The treatment of advanced cutaneous malignant melanoma using a combination of (i) UNO at a dose of 25,000 ppm or 50,000 ppm administered intratumorally for a duration of 5 minutes and a flow rate of .2 L/min and (ii) a CTLA-4 inhibitor, ipilimumab, at a dose of 3 mg/kg administered intravenously for a duration of 30 minutes, with the UNO being administered immediately prior to the CTLA-4 inhibitor will be studied. The combination will be administered for multiple 21 -day cycles, with the combination being administered on day 1 of each cycle, e g., every 21 days.

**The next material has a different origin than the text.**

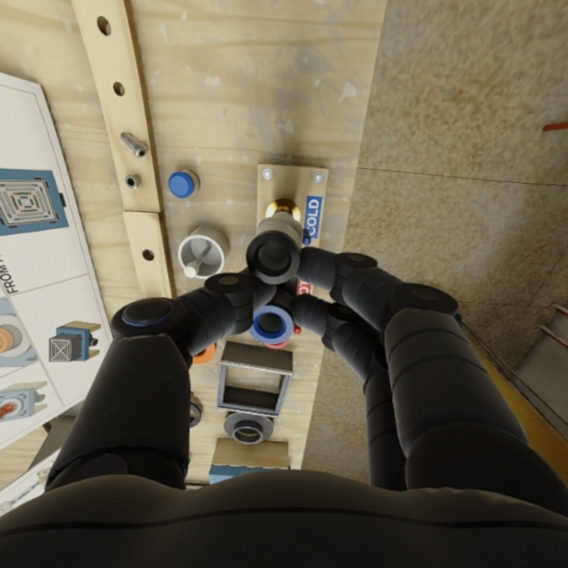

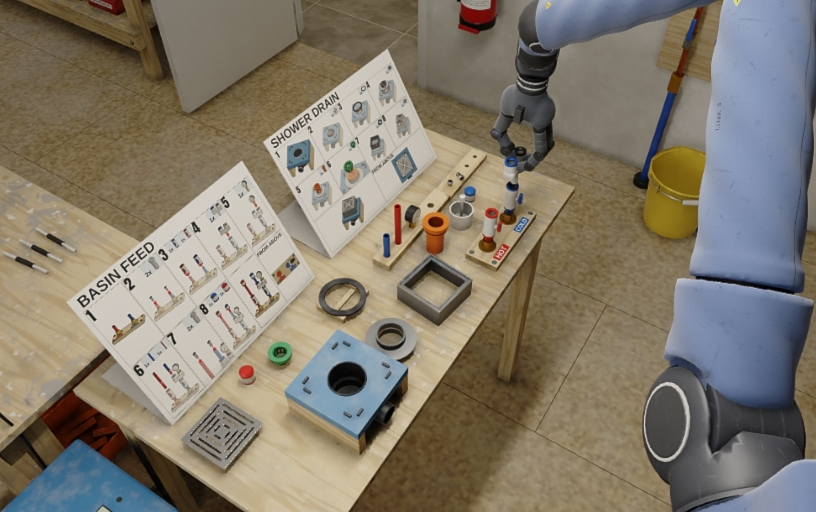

While this invention has been particularly shown and described with references to preferred embodiments thereof, it will be understood by those skilled in the art that various changes in form and details may be made therein without departing from the scope of the invention encompassed by the appended claims.

It is the intent of the applicant(s) that all publications, patents and patent applications referred to in this specification are to be incorporated in their entirety by reference into the specification, as if each individual publication, patent or patent application was specifically and individually noted when referenced that it is to be incorporated herein by reference. In addition, citation or identification of any reference in this application shall not be construed as an admission that such reference is available as prior art to the present invention. To the extent that section headings are used, they should not be construed as necessarily limiting. In addition, any priority document(s) of this application is/are hereby incorporated herein by reference in its/their entirety.